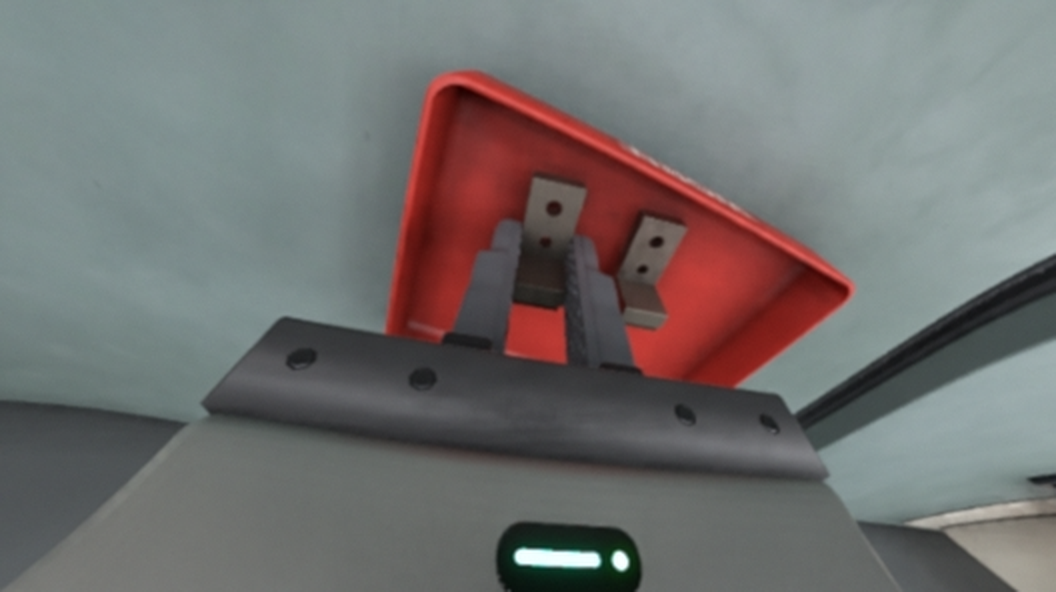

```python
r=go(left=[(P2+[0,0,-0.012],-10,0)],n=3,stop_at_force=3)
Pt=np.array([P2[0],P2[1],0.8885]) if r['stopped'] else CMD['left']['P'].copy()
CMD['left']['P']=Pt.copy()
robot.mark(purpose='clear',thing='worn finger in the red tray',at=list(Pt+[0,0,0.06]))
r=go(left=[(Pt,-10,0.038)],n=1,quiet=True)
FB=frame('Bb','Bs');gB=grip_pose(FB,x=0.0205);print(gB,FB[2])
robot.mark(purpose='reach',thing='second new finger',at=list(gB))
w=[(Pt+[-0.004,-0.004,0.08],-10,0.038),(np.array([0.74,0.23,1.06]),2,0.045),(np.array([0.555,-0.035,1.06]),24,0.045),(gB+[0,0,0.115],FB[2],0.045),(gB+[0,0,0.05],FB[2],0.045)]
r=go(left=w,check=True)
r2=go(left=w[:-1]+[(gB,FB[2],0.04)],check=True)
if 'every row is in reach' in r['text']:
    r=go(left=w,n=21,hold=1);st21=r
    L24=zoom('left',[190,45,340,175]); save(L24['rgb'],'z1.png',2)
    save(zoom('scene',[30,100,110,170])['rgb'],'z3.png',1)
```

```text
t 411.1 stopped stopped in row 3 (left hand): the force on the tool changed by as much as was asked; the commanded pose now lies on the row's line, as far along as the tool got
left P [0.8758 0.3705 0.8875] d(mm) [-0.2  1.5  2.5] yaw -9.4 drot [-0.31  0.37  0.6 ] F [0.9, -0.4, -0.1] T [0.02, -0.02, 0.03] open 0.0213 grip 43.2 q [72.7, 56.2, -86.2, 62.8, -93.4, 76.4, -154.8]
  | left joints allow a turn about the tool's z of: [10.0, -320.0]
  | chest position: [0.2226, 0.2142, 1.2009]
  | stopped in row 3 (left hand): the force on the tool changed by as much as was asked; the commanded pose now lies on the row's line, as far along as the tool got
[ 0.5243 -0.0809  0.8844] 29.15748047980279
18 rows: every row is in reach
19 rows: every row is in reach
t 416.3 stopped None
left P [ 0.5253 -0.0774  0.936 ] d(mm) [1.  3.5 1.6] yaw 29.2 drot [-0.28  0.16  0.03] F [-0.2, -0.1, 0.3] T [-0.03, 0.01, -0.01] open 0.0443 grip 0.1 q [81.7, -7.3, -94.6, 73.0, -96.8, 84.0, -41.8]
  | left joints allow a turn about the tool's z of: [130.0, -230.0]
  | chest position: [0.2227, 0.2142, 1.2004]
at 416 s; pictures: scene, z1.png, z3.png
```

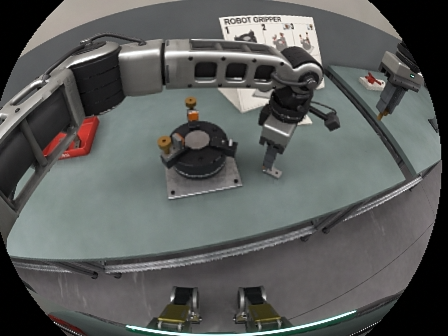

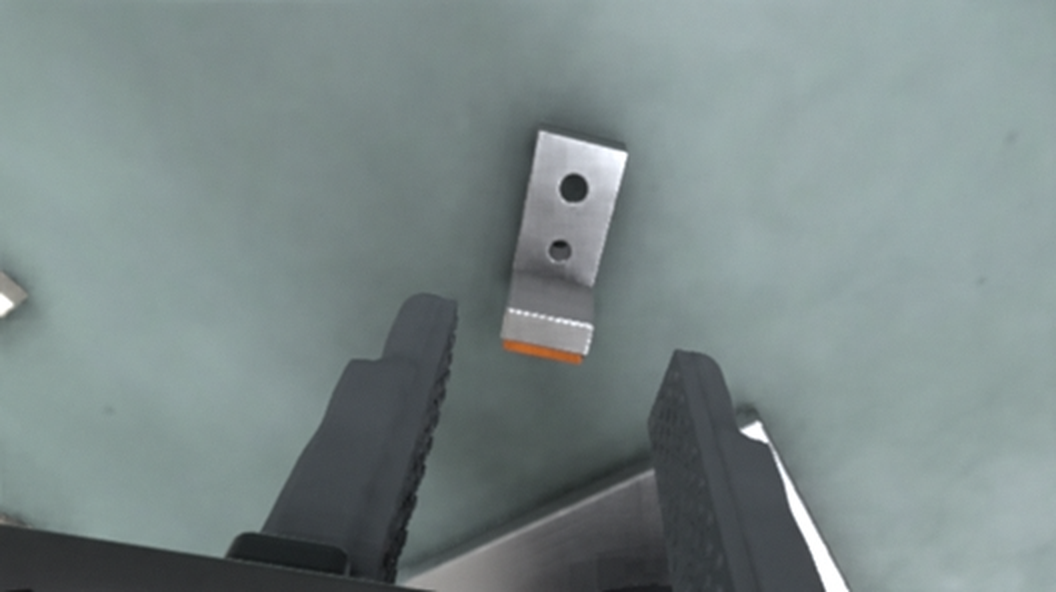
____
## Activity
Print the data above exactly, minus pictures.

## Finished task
```python
r=go(left=[(P2+[0,0,-0.012],-10,0)],n=3,stop_at_force=3)
Pt=np.array([P2[0],P2[1],0.8885]) if r['stopped'] else CMD['left']['P'].copy()
CMD['left']['P']=Pt.copy()
robot.mark(purpose='clear',thing='worn finger in the red tray',at=list(Pt+[0,0,0.06]))
r=go(left=[(Pt,-10,0.038)],n=1,quiet=True)
FB=frame('Bb','Bs');gB=grip_pose(FB,x=0.0205);print(gB,FB[2])
robot.mark(purpose='reach',thing='second new finger',at=list(gB))
w=[(Pt+[-0.004,-0.004,0.08],-10,0.038),(np.array([0.74,0.23,1.06]),2,0.045),(np.array([0.555,-0.035,1.06]),24,0.045),(gB+[0,0,0.115],FB[2],0.045),(gB+[0,0,0.05],FB[2],0.045)]
r=go(left=w,check=True)
r2=go(left=w[:-1]+[(gB,FB[2],0.04)],check=True)
if 'every row is in reach' in r['text']:
    r=go(left=w,n=21,hold=1);st21=r
    L24=zoom('left',[190,45,340,175]); save(L24['rgb'],'z1.png',2)
    save(zoom('scene',[30,100,110,170])['rgb'],'z3.png',1)
```

```text
t 411.1 stopped stopped in row 3 (left hand): the force on the tool changed by as much as was asked; the commanded pose now lies on the row's line, as far along as the tool got
left P [0.8758 0.3705 0.8875] d(mm) [-0.2  1.5  2.5] yaw -9.4 drot [-0.31  0.37  0.6 ] F [0.9, -0.4, -0.1] T [0.02, -0.02, 0.03] open 0.0213 grip 43.2 q [72.7, 56.2, -86.2, 62.8, -93.4, 76.4, -154.8]
  | left joints allow a turn about the tool's z of: [10.0, -320.0]
  | chest position: [0.2226, 0.2142, 1.2009]
  | stopped in row 3 (left hand): the force on the tool changed by as much as was asked; the commanded pose now lies on the row's line, as far along as the tool got
[ 0.5243 -0.0809  0.8844] 29.15748047980279
18 rows: every row is in reach
19 rows: every row is in reach
t 416.3 stopped None
left P [ 0.5253 -0.0774  0.936 ] d(mm) [1.  3.5 1.6] yaw 29.2 drot [-0.28  0.16  0.03] F [-0.2, -0.1, 0.3] T [-0.03, 0.01, -0.01] open 0.0443 grip 0.1 q [81.7, -7.3, -94.6, 73.0, -96.8, 84.0, -41.8]
  | left joints allow a turn about the tool's z of: [130.0, -230.0]
  | chest position: [0.2227, 0.2142, 1.2004]
at 416 s; pictures: scene, z1.png, z3.png
```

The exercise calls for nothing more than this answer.